State v. Van Brocklin

598 P.2d 938 | Alaska | 1979

OPINION

BURKE, Justice.

This is an appeal by the state from an order of the superior court dismissing a burglary indictment. See AS 22.05.010; Rule 5, Alaska R.App.P. The court’s dismissal was based upon its conclusion that the language of the indictment failed to charge the defendants with sufficient particularity to enable them to prepare their defense. See Price v. State, 437 P.2d 330, 331-32 (Alaska 1968); Adkins v. State, 389 P.2d 915, 916 (Alaska 1964). We reverse.

AS 11.20.080 provides, in pertinent part, that one is guilty of the crime of burglary in a dwelling if he or she “breaks and enters a dwelling house with intent to commit a crime in it . . Appellees, Tom and Robert Van Brocklin, were indicted for a violation of that statute by an *939indictment charging that they did “break and enter a dwelling house . . . with intent to commit the crime of assault therein.” Because the indictment failed to specify any particular kind or degree of assault, the superior court concluded that it was fatally defective, citing as authority our own decision in Adkins v.

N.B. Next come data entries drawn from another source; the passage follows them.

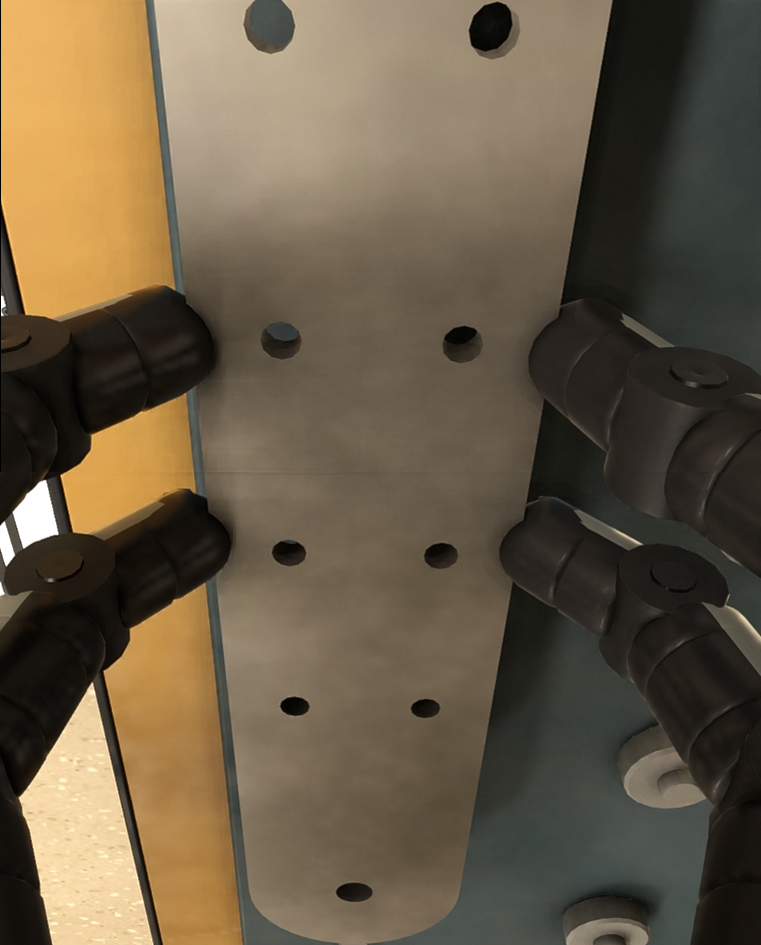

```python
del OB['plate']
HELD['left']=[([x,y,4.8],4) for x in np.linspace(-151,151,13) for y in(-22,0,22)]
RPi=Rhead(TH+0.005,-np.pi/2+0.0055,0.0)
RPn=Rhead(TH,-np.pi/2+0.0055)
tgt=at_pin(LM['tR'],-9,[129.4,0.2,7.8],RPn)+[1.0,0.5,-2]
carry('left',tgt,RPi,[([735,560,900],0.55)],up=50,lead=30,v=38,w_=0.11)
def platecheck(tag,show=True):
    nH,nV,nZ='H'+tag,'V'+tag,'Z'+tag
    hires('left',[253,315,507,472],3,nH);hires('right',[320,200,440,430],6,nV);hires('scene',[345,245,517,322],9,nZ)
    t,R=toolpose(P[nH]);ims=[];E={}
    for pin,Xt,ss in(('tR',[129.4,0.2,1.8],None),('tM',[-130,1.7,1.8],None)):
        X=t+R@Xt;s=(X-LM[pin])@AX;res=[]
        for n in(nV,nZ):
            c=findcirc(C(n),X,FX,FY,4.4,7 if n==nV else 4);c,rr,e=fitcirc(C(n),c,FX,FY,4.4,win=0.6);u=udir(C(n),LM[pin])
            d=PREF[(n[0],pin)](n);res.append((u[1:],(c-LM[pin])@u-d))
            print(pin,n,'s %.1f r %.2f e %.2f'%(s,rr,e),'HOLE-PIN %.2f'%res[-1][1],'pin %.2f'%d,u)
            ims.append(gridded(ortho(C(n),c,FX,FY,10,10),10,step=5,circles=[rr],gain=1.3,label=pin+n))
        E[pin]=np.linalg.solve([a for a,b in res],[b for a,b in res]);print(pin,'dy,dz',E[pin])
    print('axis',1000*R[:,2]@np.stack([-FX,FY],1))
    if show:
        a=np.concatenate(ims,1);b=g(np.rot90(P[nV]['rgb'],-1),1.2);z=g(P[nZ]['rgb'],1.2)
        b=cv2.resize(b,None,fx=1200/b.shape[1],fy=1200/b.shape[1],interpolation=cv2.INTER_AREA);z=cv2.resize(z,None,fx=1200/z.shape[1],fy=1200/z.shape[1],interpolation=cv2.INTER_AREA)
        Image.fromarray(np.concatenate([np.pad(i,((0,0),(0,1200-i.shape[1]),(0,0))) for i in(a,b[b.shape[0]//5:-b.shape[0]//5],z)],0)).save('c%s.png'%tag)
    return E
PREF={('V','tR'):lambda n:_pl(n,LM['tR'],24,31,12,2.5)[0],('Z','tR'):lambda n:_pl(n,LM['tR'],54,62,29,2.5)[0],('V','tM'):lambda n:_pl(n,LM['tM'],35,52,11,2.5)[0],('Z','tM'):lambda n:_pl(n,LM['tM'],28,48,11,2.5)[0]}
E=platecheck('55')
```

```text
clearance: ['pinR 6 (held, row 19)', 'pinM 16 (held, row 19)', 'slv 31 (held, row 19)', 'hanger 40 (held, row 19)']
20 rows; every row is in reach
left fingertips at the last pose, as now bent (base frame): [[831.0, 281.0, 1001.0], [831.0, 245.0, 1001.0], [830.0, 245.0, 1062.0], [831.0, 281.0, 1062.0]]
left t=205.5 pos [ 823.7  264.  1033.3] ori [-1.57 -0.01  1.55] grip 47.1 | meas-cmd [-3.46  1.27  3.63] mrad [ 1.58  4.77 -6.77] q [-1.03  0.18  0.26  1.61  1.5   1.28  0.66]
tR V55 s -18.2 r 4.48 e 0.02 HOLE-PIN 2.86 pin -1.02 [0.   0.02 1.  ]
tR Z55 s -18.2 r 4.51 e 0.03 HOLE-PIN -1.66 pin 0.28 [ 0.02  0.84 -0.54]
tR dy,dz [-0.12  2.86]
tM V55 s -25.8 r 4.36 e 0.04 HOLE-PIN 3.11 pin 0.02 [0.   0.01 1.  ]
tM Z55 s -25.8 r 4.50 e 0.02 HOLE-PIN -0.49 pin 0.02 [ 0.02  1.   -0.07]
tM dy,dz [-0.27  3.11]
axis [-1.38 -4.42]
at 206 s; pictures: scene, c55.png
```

State, 389 P.2d 915 (Alaska 1964), and that of the United States Court of Appeals, District of Columbia Circuit, in United States v. Thomas, 144 U.S.App.D.C. 44, 444 F.2d 919 (1971).

In Adkins, we held that an indictment charging a violation of AS 11.20.080 is fatally defective if it fails to “specify by name the ulterior crime which it is alleged the accused intended to commit.” 389 P.2d at 916 (footnote omitted). In Thomas the United States Court of Appeal reached a similar conclusion. 144 U.S.App.D.C. at 46-7, 444 F.2d at 921-22. However, both of those cases are distinguishable from the case at bar. The indictment in Adkins alleged only that the accused broke and entered a dwelling house “with intent to commit a crime therein.” 389 P.2d at 915. In Thomas, the indictment alleged an “intent to commit [a] criminal offense therein.” 144 U.S.App.D.C. at 45, 444 F.2d at 920. In neither case was any particular kind of offense designated. In the case at bar, on the other hand, the indictment specified that the accused acted with the intent to commit a particular crime, namely, “assault.”

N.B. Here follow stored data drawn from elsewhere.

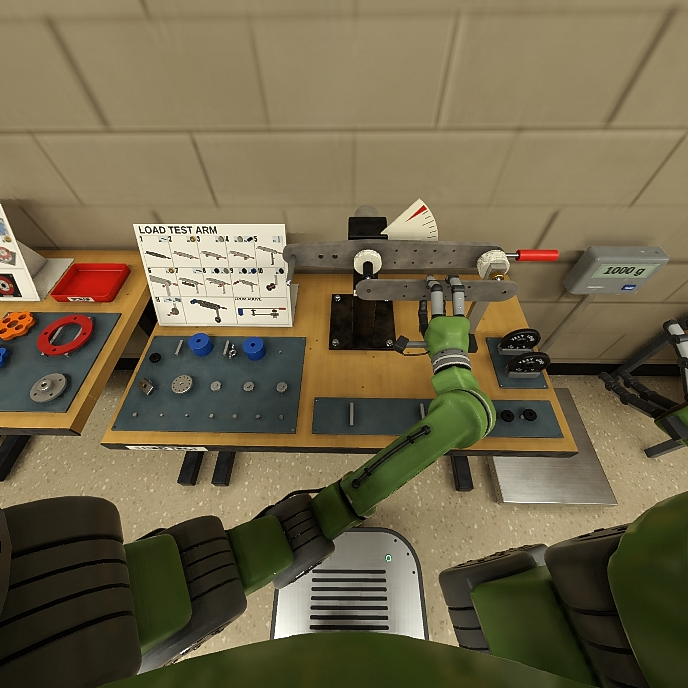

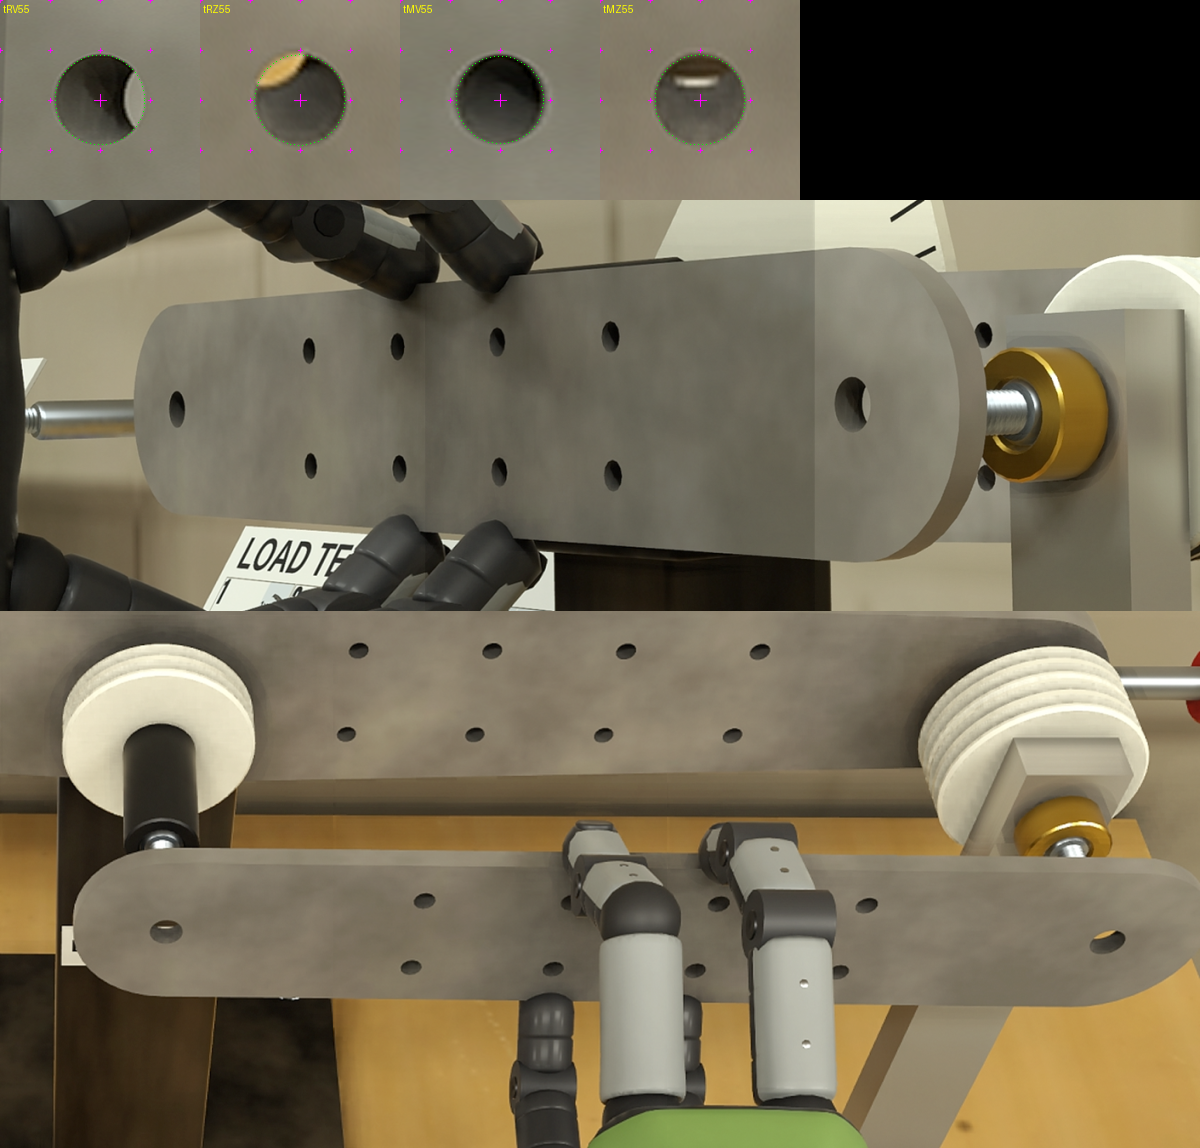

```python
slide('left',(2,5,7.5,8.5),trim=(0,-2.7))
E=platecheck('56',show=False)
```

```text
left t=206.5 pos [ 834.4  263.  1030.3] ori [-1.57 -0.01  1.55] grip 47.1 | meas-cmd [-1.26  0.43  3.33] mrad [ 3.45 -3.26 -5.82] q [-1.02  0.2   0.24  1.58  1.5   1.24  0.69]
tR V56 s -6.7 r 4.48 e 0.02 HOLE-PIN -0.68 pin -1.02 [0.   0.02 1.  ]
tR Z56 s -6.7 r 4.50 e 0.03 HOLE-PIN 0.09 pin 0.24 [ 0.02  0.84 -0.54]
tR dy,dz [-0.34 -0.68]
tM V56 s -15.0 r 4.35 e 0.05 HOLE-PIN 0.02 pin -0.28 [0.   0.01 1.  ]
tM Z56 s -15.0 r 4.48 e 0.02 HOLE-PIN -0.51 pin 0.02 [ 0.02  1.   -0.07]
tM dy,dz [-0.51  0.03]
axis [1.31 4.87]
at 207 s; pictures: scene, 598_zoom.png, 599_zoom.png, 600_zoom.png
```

As noted by the superior court, there are numerous forms of assault described in Alaska’s criminal code. E. g., AS 11.15.160 (assault with intent to kill or commit rape or robbery), AS 11.15.190 (assault while armed), AS 11.15.220 (assault with a dangerous weapon), AS 11.15.230 (assault and assault and battery). For that reason, the court concluded that the defendants had not been adequately apprised of the charge against them and dismissed the indictment. We believe however, that for purposes of charging a violation of AS 11.20.080, an allegation that the entry was made with intent to commit an “assault” is sufficiently informative to pass muster.1 Thus, we conclude that the superior court erred in ordering the indictment dismissed.

REVERSED and REMANDED, with instructions to the superior court to reinstate the indictment.

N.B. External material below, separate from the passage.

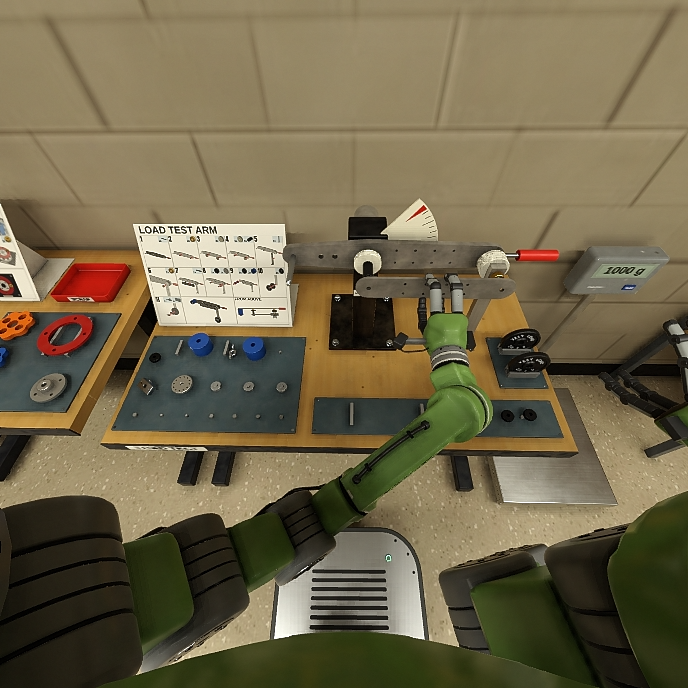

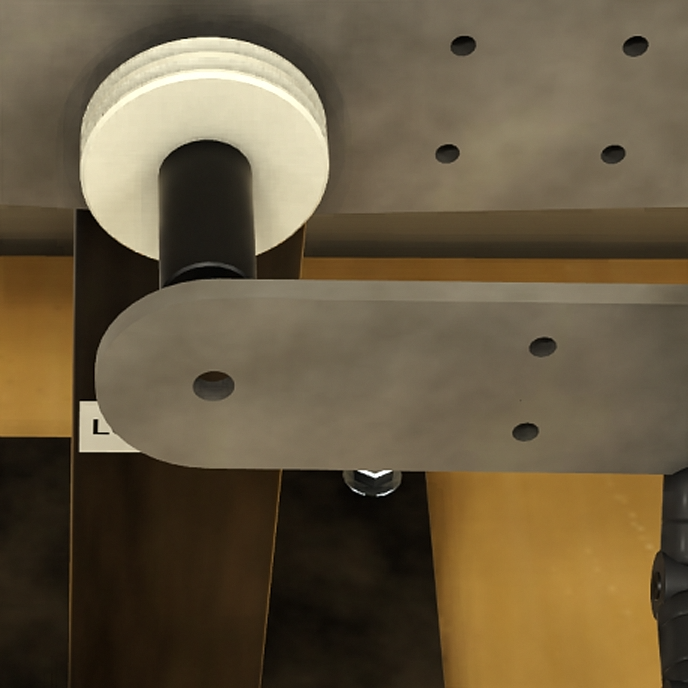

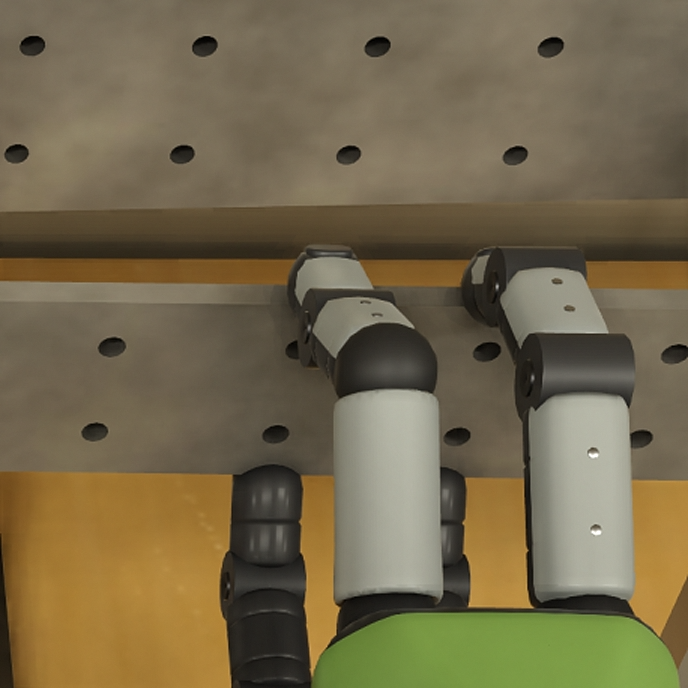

. An intent to commit a simple assault, under AS 11.15.230, will suffice to support a burglary charge. And a simple assault is necessarily committed as a part of the other more serious assault offenses. Thus, we conclude that the superior court erred in ordering the indictment dismissed. Cf. Peterson v. State, 562 P.2d 1350, 1367 (Alaska 1977) (indictment need not state specific theory by which defendant was alleged to have committed murder).